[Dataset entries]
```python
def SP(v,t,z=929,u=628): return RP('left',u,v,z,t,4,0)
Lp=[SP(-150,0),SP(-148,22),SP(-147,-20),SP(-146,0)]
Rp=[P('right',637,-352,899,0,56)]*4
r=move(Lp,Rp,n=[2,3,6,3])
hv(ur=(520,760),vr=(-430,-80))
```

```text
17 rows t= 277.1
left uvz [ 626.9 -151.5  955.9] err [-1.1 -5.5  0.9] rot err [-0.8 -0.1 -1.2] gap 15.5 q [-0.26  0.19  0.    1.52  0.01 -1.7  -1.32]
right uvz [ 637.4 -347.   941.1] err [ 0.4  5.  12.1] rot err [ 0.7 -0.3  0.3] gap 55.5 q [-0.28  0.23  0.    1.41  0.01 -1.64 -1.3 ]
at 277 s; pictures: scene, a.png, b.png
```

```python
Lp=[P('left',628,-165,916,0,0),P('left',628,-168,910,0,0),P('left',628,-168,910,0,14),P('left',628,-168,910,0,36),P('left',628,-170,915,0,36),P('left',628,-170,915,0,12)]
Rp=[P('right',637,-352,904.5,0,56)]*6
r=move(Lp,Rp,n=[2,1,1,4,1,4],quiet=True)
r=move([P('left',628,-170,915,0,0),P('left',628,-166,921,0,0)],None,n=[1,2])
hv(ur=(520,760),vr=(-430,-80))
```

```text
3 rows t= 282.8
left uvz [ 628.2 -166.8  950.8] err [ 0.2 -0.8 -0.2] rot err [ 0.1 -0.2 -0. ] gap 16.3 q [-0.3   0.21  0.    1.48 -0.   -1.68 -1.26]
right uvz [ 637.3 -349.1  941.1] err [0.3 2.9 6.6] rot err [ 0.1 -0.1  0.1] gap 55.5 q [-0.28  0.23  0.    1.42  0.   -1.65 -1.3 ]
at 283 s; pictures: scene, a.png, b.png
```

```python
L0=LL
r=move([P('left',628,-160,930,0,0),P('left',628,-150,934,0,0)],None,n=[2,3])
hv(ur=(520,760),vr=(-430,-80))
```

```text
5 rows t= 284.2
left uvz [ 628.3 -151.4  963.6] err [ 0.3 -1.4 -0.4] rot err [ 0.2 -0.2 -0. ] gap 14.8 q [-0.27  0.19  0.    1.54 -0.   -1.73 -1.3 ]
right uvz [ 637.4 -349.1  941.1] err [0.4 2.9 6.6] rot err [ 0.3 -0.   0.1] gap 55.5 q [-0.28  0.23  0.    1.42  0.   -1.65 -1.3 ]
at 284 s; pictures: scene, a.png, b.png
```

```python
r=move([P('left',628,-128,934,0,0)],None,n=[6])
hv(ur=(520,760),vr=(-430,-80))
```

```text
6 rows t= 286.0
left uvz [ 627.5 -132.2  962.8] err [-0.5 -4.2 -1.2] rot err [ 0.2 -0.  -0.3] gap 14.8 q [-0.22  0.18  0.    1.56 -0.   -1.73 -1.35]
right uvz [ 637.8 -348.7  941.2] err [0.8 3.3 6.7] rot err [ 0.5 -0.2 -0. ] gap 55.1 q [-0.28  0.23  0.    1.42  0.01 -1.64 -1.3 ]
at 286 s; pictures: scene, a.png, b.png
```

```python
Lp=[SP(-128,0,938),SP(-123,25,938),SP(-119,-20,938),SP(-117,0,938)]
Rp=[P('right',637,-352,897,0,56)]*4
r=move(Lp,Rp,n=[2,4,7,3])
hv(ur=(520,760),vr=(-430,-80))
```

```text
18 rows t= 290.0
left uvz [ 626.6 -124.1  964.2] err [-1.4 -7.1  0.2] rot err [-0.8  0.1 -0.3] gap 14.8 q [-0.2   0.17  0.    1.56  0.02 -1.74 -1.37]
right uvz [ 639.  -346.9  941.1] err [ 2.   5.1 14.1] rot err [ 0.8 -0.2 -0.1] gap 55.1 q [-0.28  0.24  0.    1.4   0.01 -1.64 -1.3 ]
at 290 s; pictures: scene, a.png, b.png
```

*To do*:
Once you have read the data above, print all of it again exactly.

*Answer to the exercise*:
```python
def SP(v,t,z=929,u=628): return RP('left',u,v,z,t,4,0)
Lp=[SP(-150,0),SP(-148,22),SP(-147,-20),SP(-146,0)]
Rp=[P('right',637,-352,899,0,56)]*4
r=move(Lp,Rp,n=[2,3,6,3])
hv(ur=(520,760),vr=(-430,-80))
```

```text
17 rows t= 277.1
left uvz [ 626.9 -151.5  955.9] err [-1.1 -5.5  0.9] rot err [-0.8 -0.1 -1.2] gap 15.5 q [-0.26  0.19  0.    1.52  0.01 -1.7  -1.32]
right uvz [ 637.4 -347.   941.1] err [ 0.4  5.  12.1] rot err [ 0.7 -0.3  0.3] gap 55.5 q [-0.28  0.23  0.    1.41  0.01 -1.64 -1.3 ]
at 277 s; pictures: scene, a.png, b.png
```

```python
Lp=[P('left',628,-165,916,0,0),P('left',628,-168,910,0,0),P('left',628,-168,910,0,14),P('left',628,-168,910,0,36),P('left',628,-170,915,0,36),P('left',628,-170,915,0,12)]
Rp=[P('right',637,-352,904.5,0,56)]*6
r=move(Lp,Rp,n=[2,1,1,4,1,4],quiet=True)
r=move([P('left',628,-170,915,0,0),P('left',628,-166,921,0,0)],None,n=[1,2])
hv(ur=(520,760),vr=(-430,-80))
```

```text
3 rows t= 282.8
left uvz [ 628.2 -166.8  950.8] err [ 0.2 -0.8 -0.2] rot err [ 0.1 -0.2 -0. ] gap 16.3 q [-0.3   0.21  0.    1.48 -0.   -1.68 -1.26]
right uvz [ 637.3 -349.1  941.1] err [0.3 2.9 6.6] rot err [ 0.1 -0.1  0.1] gap 55.5 q [-0.28  0.23  0.    1.42  0.   -1.65 -1.3 ]
at 283 s; pictures: scene, a.png, b.png
```

```python
L0=LL
r=move([P('left',628,-160,930,0,0),P('left',628,-150,934,0,0)],None,n=[2,3])
hv(ur=(520,760),vr=(-430,-80))
```

```text
5 rows t= 284.2
left uvz [ 628.3 -151.4  963.6] err [ 0.3 -1.4 -0.4] rot err [ 0.2 -0.2 -0. ] gap 14.8 q [-0.27  0.19  0.    1.54 -0.   -1.73 -1.3 ]
right uvz [ 637.4 -349.1  941.1] err [0.4 2.9 6.6] rot err [ 0.3 -0.   0.1] gap 55.5 q [-0.28  0.23  0.    1.42  0.   -1.65 -1.3 ]
at 284 s; pictures: scene, a.png, b.png
```

```python
r=move([P('left',628,-128,934,0,0)],None,n=[6])
hv(ur=(520,760),vr=(-430,-80))
```

```text
6 rows t= 286.0
left uvz [ 627.5 -132.2  962.8] err [-0.5 -4.2 -1.2] rot err [ 0.2 -0.  -0.3] gap 14.8 q [-0.22  0.18  0.    1.56 -0.   -1.73 -1.35]
right uvz [ 637.8 -348.7  941.2] err [0.8 3.3 6.7] rot err [ 0.5 -0.2 -0. ] gap 55.1 q [-0.28  0.23  0.    1.42  0.01 -1.64 -1.3 ]
at 286 s; pictures: scene, a.png, b.png
```

```python
Lp=[SP(-128,0,938),SP(-123,25,938),SP(-119,-20,938),SP(-117,0,938)]
Rp=[P('right',637,-352,897,0,56)]*4
r=move(Lp,Rp,n=[2,4,7,3])
hv(ur=(520,760),vr=(-430,-80))
```

```text
18 rows t= 290.0
left uvz [ 626.6 -124.1  964.2] err [-1.4 -7.1  0.2] rot err [-0.8  0.1 -0.3] gap 14.8 q [-0.2   0.17  0.    1.56  0.02 -1.74 -1.37]
right uvz [ 639.  -346.9  941.1] err [ 2.   5.1 14.1] rot err [ 0.8 -0.2 -0.1] gap 55.1 q [-0.28  0.24  0.    1.4   0.01 -1.64 -1.3 ]
at 290 s; pictures: scene, a.png, b.png
```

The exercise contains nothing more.